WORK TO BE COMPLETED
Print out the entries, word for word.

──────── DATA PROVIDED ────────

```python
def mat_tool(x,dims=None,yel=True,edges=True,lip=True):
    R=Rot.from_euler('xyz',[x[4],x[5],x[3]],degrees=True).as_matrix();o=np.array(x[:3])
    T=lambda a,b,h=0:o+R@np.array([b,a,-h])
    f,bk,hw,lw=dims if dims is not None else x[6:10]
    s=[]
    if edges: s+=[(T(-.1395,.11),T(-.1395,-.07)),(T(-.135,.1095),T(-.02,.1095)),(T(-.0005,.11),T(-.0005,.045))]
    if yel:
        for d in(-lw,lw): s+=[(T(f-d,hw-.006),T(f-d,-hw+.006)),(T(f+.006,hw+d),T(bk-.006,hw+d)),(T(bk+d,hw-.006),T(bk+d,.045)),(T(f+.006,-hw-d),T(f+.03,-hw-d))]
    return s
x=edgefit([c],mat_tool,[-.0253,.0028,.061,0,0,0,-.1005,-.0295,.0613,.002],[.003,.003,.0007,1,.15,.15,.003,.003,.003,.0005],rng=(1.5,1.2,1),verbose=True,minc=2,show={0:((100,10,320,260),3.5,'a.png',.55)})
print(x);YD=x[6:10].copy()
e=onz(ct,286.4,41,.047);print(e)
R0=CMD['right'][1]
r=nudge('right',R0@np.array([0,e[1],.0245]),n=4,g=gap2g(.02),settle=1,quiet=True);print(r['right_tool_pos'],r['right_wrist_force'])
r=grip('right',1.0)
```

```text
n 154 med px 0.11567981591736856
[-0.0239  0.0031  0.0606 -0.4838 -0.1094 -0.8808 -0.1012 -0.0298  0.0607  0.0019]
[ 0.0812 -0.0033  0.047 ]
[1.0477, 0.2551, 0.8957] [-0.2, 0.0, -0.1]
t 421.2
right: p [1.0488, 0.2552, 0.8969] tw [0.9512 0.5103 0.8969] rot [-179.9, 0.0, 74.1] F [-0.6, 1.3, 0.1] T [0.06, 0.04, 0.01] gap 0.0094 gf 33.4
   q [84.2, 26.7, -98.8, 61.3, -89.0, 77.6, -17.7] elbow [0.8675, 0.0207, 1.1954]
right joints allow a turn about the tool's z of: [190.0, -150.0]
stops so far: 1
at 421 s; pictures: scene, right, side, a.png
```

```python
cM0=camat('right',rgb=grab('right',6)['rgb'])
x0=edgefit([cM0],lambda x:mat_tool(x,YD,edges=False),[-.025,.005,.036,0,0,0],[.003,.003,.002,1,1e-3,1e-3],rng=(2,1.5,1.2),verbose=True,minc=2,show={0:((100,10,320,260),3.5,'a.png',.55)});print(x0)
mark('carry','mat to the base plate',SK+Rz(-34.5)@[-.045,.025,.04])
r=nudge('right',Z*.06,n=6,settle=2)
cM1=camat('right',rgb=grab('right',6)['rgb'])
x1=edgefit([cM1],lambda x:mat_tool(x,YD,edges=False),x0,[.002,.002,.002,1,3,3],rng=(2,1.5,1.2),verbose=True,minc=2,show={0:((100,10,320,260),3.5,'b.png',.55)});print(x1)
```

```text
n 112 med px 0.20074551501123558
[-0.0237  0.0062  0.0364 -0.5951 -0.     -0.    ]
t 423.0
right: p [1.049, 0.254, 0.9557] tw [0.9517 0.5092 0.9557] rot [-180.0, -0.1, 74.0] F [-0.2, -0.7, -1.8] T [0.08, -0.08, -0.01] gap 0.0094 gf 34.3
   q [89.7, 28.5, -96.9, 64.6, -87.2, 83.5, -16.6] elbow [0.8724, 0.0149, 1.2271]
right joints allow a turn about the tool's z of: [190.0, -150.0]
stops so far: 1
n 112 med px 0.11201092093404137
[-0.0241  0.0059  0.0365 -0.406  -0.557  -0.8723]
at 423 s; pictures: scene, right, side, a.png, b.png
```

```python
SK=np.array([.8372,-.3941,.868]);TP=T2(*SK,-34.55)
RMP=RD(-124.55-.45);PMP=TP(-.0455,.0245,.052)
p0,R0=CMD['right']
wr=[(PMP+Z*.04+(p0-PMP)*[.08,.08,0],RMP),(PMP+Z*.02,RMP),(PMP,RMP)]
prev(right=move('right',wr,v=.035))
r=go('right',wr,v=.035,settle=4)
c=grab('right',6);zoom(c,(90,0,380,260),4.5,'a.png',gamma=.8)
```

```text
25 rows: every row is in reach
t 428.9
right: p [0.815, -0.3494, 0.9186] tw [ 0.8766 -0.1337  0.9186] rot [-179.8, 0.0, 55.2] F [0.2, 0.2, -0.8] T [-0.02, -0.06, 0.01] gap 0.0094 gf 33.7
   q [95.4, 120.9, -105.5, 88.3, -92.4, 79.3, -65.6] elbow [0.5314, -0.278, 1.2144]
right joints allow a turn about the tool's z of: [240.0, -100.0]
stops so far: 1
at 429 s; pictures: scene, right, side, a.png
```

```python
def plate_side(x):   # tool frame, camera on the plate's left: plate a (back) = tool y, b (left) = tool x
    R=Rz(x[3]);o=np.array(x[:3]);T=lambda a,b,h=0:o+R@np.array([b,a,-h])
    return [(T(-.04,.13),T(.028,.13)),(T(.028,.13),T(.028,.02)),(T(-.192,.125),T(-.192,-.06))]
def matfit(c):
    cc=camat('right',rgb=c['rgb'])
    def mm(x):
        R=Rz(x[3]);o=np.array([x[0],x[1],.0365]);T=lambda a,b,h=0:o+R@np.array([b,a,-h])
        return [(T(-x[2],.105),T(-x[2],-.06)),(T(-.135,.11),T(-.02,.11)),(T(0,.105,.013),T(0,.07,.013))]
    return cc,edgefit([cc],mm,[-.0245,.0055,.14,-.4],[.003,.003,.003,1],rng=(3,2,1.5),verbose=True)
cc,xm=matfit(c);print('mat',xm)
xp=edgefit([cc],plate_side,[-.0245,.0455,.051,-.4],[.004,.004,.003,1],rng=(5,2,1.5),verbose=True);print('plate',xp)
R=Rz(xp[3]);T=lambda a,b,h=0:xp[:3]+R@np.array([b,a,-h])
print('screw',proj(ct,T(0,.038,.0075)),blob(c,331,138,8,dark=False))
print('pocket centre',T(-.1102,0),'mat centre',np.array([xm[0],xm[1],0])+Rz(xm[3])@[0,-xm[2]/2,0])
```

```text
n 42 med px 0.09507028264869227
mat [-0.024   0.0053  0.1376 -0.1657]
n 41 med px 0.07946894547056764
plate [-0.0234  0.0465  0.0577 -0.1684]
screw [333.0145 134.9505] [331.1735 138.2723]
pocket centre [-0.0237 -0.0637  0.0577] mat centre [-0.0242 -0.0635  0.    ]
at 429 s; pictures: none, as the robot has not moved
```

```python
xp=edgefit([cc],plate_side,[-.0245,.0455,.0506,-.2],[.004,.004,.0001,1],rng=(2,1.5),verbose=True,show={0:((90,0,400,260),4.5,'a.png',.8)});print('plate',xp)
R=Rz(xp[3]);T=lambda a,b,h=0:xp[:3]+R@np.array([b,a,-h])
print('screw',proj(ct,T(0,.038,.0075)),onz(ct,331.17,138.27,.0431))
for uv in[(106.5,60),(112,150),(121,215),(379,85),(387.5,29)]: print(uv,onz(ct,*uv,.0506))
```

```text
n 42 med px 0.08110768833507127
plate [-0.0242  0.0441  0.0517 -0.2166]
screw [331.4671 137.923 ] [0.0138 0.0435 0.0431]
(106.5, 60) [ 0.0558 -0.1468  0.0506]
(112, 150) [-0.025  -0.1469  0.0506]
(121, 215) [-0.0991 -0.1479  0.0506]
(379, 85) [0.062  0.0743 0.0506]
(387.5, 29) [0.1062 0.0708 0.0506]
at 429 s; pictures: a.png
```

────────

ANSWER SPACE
```python
def mat_tool(x,dims=None,yel=True,edges=True,lip=True):
    R=Rot.from_euler('xyz',[x[4],x[5],x[3]],degrees=True).as_matrix();o=np.array(x[:3])
    T=lambda a,b,h=0:o+R@np.array([b,a,-h])
    f,bk,hw,lw=dims if dims is not None else x[6:10]
    s=[]
    if edges: s+=[(T(-.1395,.11),T(-.1395,-.07)),(T(-.135,.1095),T(-.02,.1095)),(T(-.0005,.11),T(-.0005,.045))]
    if yel:
        for d in(-lw,lw): s+=[(T(f-d,hw-.006),T(f-d,-hw+.006)),(T(f+.006,hw+d),T(bk-.006,hw+d)),(T(bk+d,hw-.006),T(bk+d,.045)),(T(f+.006,-hw-d),T(f+.03,-hw-d))]
    return s
x=edgefit([c],mat_tool,[-.0253,.0028,.061,0,0,0,-.1005,-.0295,.0613,.002],[.003,.003,.0007,1,.15,.15,.003,.003,.003,.0005],rng=(1.5,1.2,1),verbose=True,minc=2,show={0:((100,10,320,260),3.5,'a.png',.55)})
print(x);YD=x[6:10].copy()
e=onz(ct,286.4,41,.047);print(e)
R0=CMD['right'][1]
r=nudge('right',R0@np.array([0,e[1],.0245]),n=4,g=gap2g(.02),settle=1,quiet=True);print(r['right_tool_pos'],r['right_wrist_force'])
r=grip('right',1.0)
```

```text
n 154 med px 0.11567981591736856
[-0.0239  0.0031  0.0606 -0.4838 -0.1094 -0.8808 -0.1012 -0.0298  0.0607  0.0019]
[ 0.0812 -0.0033  0.047 ]
[1.0477, 0.2551, 0.8957] [-0.2, 0.0, -0.1]
t 421.2
right: p [1.0488, 0.2552, 0.8969] tw [0.9512 0.5103 0.8969] rot [-179.9, 0.0, 74.1] F [-0.6, 1.3, 0.1] T [0.06, 0.04, 0.01] gap 0.0094 gf 33.4
   q [84.2, 26.7, -98.8, 61.3, -89.0, 77.6, -17.7] elbow [0.8675, 0.0207, 1.1954]
right joints allow a turn about the tool's z of: [190.0, -150.0]
stops so far: 1
at 421 s; pictures: scene, right, side, a.png
```

```python
cM0=camat('right',rgb=grab('right',6)['rgb'])
x0=edgefit([cM0],lambda x:mat_tool(x,YD,edges=False),[-.025,.005,.036,0,0,0],[.003,.003,.002,1,1e-3,1e-3],rng=(2,1.5,1.2),verbose=True,minc=2,show={0:((100,10,320,260),3.5,'a.png',.55)});print(x0)
mark('carry','mat to the base plate',SK+Rz(-34.5)@[-.045,.025,.04])
r=nudge('right',Z*.06,n=6,settle=2)
cM1=camat('right',rgb=grab('right',6)['rgb'])
x1=edgefit([cM1],lambda x:mat_tool(x,YD,edges=False),x0,[.002,.002,.002,1,3,3],rng=(2,1.5,1.2),verbose=True,minc=2,show={0:((100,10,320,260),3.5,'b.png',.55)});print(x1)
```

```text
n 112 med px 0.20074551501123558
[-0.0237  0.0062  0.0364 -0.5951 -0.     -0.    ]
t 423.0
right: p [1.049, 0.254, 0.9557] tw [0.9517 0.5092 0.9557] rot [-180.0, -0.1, 74.0] F [-0.2, -0.7, -1.8] T [0.08, -0.08, -0.01] gap 0.0094 gf 34.3
   q [89.7, 28.5, -96.9, 64.6, -87.2, 83.5, -16.6] elbow [0.8724, 0.0149, 1.2271]
right joints allow a turn about the tool's z of: [190.0, -150.0]
stops so far: 1
n 112 med px 0.11201092093404137
[-0.0241  0.0059  0.0365 -0.406  -0.557  -0.8723]
at 423 s; pictures: scene, right, side, a.png, b.png
```

```python
SK=np.array([.8372,-.3941,.868]);TP=T2(*SK,-34.55)
RMP=RD(-124.55-.45);PMP=TP(-.0455,.0245,.052)
p0,R0=CMD['right']
wr=[(PMP+Z*.04+(p0-PMP)*[.08,.08,0],RMP),(PMP+Z*.02,RMP),(PMP,RMP)]
prev(right=move('right',wr,v=.035))
r=go('right',wr,v=.035,settle=4)
c=grab('right',6);zoom(c,(90,0,380,260),4.5,'a.png',gamma=.8)
```

```text
25 rows: every row is in reach
t 428.9
right: p [0.815, -0.3494, 0.9186] tw [ 0.8766 -0.1337  0.9186] rot [-179.8, 0.0, 55.2] F [0.2, 0.2, -0.8] T [-0.02, -0.06, 0.01] gap 0.0094 gf 33.7
   q [95.4, 120.9, -105.5, 88.3, -92.4, 79.3, -65.6] elbow [0.5314, -0.278, 1.2144]
right joints allow a turn about the tool's z of: [240.0, -100.0]
stops so far: 1
at 429 s; pictures: scene, right, side, a.png
```

```python
def plate_side(x):   # tool frame, camera on the plate's left: plate a (back) = tool y, b (left) = tool x
    R=Rz(x[3]);o=np.array(x[:3]);T=lambda a,b,h=0:o+R@np.array([b,a,-h])
    return [(T(-.04,.13),T(.028,.13)),(T(.028,.13),T(.028,.02)),(T(-.192,.125),T(-.192,-.06))]
def matfit(c):
    cc=camat('right',rgb=c['rgb'])
    def mm(x):
        R=Rz(x[3]);o=np.array([x[0],x[1],.0365]);T=lambda a,b,h=0:o+R@np.array([b,a,-h])
        return [(T(-x[2],.105),T(-x[2],-.06)),(T(-.135,.11),T(-.02,.11)),(T(0,.105,.013),T(0,.07,.013))]
    return cc,edgefit([cc],mm,[-.0245,.0055,.14,-.4],[.003,.003,.003,1],rng=(3,2,1.5),verbose=True)
cc,xm=matfit(c);print('mat',xm)
xp=edgefit([cc],plate_side,[-.0245,.0455,.051,-.4],[.004,.004,.003,1],rng=(5,2,1.5),verbose=True);print('plate',xp)
R=Rz(xp[3]);T=lambda a,b,h=0:xp[:3]+R@np.array([b,a,-h])
print('screw',proj(ct,T(0,.038,.0075)),blob(c,331,138,8,dark=False))
print('pocket centre',T(-.1102,0),'mat centre',np.array([xm[0],xm[1],0])+Rz(xm[3])@[0,-xm[2]/2,0])
```

```text
n 42 med px 0.09507028264869227
mat [-0.024   0.0053  0.1376 -0.1657]
n 41 med px 0.07946894547056764
plate [-0.0234  0.0465  0.0577 -0.1684]
screw [333.0145 134.9505] [331.1735 138.2723]
pocket centre [-0.0237 -0.0637  0.0577] mat centre [-0.0242 -0.0635  0.    ]
at 429 s; pictures: none, as the robot has not moved
```

```python
xp=edgefit([cc],plate_side,[-.0245,.0455,.0506,-.2],[.004,.004,.0001,1],rng=(2,1.5),verbose=True,show={0:((90,0,400,260),4.5,'a.png',.8)});print('plate',xp)
R=Rz(xp[3]);T=lambda a,b,h=0:xp[:3]+R@np.array([b,a,-h])
print('screw',proj(ct,T(0,.038,.0075)),onz(ct,331.17,138.27,.0431))
for uv in[(106.5,60),(112,150),(121,215),(379,85),(387.5,29)]: print(uv,onz(ct,*uv,.0506))
```

```text
n 42 med px 0.08110768833507127
plate [-0.0242  0.0441  0.0517 -0.2166]
screw [331.4671 137.923 ] [0.0138 0.0435 0.0431]
(106.5, 60) [ 0.0558 -0.1468  0.0506]
(112, 150) [-0.025  -0.1469  0.0506]
(121, 215) [-0.0991 -0.1479  0.0506]
(379, 85) [0.062  0.0743 0.0506]
(387.5, 29) [0.1062 0.0708 0.0506]
at 429 s; pictures: a.png
```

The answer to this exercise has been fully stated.